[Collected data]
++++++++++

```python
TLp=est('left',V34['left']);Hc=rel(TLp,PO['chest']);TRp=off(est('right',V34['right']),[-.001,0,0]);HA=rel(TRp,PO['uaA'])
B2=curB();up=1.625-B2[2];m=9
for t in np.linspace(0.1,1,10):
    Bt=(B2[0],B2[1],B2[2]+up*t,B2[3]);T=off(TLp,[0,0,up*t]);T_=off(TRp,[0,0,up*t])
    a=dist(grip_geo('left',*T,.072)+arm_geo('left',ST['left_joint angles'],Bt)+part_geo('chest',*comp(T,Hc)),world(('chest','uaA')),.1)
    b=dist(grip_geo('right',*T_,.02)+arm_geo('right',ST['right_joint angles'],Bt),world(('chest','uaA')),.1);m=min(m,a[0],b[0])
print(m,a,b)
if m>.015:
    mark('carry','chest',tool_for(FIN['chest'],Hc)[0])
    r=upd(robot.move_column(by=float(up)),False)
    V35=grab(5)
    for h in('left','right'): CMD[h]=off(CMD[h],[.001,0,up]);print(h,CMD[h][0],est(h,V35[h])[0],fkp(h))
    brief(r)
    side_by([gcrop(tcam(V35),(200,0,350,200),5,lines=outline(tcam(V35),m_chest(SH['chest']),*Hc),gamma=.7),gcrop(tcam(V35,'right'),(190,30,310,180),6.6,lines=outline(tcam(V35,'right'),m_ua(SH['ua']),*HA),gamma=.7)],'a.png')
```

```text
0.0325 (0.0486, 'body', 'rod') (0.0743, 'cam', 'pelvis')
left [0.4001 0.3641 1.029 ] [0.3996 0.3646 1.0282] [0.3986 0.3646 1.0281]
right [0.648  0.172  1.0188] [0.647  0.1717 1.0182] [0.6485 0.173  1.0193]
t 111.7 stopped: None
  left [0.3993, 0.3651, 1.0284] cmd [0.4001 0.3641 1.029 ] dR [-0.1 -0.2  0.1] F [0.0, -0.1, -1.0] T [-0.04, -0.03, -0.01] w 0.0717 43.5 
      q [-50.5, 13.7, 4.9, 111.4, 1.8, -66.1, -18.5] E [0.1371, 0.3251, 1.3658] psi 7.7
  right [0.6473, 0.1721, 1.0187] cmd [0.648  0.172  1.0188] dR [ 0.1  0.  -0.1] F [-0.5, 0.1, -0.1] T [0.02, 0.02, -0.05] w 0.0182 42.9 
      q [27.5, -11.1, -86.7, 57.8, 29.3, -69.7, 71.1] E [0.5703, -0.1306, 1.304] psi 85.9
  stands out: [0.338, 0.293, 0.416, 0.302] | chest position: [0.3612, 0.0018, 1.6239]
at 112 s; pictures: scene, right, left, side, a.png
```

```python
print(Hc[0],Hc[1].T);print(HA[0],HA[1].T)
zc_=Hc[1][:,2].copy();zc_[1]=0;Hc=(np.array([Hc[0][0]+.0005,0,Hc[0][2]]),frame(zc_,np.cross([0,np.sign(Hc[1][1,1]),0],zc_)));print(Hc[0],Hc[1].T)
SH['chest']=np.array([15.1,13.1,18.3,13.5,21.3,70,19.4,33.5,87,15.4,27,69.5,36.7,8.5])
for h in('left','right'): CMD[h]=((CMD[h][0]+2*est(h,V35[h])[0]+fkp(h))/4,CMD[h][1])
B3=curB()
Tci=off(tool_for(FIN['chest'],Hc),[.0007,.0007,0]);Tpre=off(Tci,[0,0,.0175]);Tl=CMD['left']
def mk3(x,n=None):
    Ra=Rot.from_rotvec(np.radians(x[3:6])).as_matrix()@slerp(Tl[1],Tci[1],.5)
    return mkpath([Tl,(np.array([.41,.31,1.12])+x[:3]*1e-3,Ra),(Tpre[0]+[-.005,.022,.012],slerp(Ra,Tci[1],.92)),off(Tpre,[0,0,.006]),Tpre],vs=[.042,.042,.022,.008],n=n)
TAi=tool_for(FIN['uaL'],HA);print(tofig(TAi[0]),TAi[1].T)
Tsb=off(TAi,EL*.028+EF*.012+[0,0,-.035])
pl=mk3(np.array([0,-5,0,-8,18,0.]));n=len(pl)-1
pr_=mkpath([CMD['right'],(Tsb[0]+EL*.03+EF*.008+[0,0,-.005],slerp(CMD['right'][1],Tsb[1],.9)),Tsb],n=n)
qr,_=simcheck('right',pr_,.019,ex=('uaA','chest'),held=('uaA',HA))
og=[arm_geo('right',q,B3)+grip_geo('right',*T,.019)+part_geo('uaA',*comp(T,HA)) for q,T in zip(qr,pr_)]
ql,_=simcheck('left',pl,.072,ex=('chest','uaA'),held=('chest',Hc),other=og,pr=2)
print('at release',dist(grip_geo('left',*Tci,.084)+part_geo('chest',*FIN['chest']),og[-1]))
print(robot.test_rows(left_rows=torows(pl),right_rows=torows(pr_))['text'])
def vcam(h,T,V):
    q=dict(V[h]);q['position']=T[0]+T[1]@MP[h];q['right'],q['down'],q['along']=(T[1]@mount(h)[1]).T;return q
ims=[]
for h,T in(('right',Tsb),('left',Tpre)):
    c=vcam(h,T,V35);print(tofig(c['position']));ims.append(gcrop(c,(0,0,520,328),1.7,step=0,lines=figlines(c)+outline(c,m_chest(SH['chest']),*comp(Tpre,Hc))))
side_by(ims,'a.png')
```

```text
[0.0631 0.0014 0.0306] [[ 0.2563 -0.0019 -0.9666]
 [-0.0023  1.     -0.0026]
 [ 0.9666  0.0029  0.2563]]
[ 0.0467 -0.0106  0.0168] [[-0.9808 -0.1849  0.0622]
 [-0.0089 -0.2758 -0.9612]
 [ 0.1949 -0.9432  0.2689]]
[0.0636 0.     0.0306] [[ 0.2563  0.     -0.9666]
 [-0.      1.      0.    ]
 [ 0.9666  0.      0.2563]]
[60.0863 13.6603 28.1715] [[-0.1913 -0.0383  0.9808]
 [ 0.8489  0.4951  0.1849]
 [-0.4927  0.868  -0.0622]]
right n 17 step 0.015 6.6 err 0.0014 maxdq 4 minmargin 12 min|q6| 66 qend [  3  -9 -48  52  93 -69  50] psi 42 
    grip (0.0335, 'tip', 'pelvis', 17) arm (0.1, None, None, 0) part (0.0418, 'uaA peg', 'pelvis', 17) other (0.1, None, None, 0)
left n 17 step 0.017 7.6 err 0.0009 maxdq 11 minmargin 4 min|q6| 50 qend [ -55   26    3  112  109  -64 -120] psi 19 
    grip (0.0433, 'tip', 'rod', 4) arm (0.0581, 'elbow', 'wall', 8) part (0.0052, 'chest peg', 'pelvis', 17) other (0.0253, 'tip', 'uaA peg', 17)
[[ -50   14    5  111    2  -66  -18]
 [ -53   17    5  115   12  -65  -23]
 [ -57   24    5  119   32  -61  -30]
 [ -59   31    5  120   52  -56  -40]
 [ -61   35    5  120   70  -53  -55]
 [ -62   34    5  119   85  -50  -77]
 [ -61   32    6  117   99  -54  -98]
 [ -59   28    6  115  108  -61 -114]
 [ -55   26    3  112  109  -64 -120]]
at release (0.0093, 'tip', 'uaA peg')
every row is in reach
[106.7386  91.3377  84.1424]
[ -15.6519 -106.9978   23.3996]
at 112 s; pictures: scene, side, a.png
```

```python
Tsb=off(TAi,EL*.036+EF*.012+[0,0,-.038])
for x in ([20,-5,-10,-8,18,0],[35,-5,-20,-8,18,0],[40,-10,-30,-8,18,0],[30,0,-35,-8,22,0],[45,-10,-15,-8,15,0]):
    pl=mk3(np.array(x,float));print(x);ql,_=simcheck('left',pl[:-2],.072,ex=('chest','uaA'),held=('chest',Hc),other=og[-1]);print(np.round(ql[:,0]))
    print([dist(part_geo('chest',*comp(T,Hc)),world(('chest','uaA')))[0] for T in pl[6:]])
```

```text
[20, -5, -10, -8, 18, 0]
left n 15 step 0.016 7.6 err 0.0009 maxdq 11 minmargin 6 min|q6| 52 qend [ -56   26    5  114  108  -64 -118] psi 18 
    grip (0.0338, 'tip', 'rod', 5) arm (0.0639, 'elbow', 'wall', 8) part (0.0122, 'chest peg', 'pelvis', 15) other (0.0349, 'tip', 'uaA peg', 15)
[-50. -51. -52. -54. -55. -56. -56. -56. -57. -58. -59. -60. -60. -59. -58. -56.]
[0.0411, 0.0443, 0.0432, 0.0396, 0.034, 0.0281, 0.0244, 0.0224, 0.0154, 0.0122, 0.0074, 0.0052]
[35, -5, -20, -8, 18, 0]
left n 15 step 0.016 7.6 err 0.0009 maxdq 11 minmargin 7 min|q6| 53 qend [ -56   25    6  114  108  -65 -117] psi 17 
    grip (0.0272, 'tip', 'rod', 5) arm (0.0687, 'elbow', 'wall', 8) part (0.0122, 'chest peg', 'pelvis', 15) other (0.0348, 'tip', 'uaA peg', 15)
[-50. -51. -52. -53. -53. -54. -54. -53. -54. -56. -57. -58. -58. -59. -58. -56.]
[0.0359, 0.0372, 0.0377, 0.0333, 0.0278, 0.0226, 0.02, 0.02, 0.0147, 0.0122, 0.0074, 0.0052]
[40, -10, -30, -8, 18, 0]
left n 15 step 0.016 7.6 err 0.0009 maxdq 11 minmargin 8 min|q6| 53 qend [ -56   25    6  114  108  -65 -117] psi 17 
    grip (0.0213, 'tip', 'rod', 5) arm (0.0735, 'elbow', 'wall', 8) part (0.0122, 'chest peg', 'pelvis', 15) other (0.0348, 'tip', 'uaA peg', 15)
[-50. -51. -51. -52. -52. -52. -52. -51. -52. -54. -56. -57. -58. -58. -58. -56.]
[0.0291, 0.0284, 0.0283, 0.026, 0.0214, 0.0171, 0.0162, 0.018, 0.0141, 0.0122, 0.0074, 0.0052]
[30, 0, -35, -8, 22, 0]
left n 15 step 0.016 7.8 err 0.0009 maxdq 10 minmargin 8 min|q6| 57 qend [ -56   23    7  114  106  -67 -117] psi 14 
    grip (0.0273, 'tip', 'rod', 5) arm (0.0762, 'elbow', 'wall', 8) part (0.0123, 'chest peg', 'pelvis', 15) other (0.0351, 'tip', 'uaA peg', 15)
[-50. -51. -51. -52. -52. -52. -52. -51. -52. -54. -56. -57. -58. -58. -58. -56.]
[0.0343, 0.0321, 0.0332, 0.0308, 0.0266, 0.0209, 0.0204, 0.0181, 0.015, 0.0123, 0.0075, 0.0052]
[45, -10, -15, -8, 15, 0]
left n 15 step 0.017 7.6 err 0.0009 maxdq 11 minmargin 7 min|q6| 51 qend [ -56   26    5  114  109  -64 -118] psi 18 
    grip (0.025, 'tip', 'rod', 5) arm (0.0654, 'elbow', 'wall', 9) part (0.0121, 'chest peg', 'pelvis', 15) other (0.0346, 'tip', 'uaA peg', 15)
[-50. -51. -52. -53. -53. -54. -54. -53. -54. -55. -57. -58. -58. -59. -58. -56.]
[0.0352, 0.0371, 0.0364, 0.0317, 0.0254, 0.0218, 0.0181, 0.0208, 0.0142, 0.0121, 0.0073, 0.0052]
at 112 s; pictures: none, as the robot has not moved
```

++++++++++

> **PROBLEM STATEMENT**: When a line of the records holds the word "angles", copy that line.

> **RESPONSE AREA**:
    a=dist(grip_geo('left',*T,.072)+arm_geo('left',ST['left_joint angles'],Bt)+part_geo('chest',*comp(T,Hc)),world(('chest','uaA')),.1)
    b=dist(grip_geo('right',*T_,.02)+arm_geo('right',ST['right_joint angles'],Bt),world(('chest','uaA')),.1);m=min(m,a[0],b[0])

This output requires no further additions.